Nie da się ukryć, że dzieło Adama wiąże się z Rosją, albowiem prace nad nim rozpoczął bodajże w 1825 roku, w Odessie, a wzmożona nad nim koncentracja przypadła podczas pobytu w Moskwie, na lata 1826 i 1827.
Korespondujący z wieszczem Tomasz Zan tak napisał w grudniu 1827: „Ciekawy bardzo jestem miarowych Adama wierszy…”. Wobec tego można przypuszczać, że zainteresowanie tym, co wówczas tworzył polski skryba, było niemałe. Zapewne wyobrażali sobie kreowany przezeń odwet za wszelkie krzywdy doznane przez stronę rosyjską.

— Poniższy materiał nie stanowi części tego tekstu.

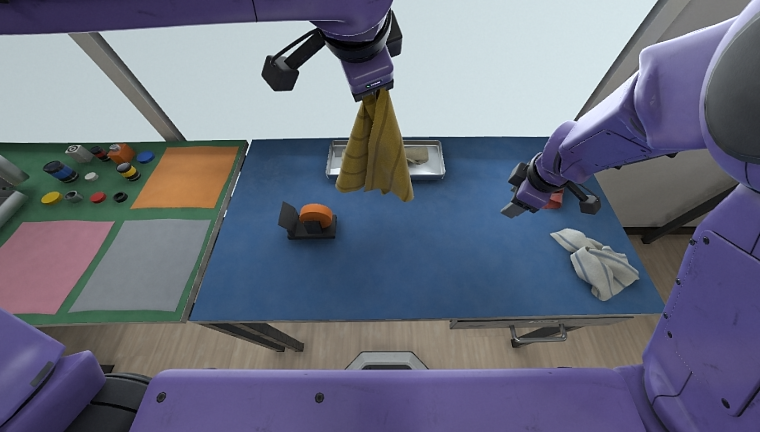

Pomimo tego wszystkiego jego twór wydaje się opóźnioną reakcją, albowiem trudne dla Polski czasy, które w jego historii są tłem, miały miejsce w średniowieczu. I mimo to wykorzystał je, zmieniając problem Polski XIX wieku na ten z Krzyżakami, dodając do tychże faktów kwestię miłosną. Jak się później okazuje, miał ku temu poważne podstawy. Bez miłosnej książka nie trafiłaby do rąk ówczesnych czytelników. Należy tutaj zaznaczyć, że miłość i zdrada występują już w dziełach tegoż Polaka, chociażby w „Świtezi”. Natomiast styczność z Krzyżakiem odnajdujemy w „Grażynie”. Poświęcenie zaś obserwujemy w „Żywili”. Powielenie problemów okazało się jednak wyjątkowo niezbędne. Dzisiaj także spotykamy krąg leitmotivów.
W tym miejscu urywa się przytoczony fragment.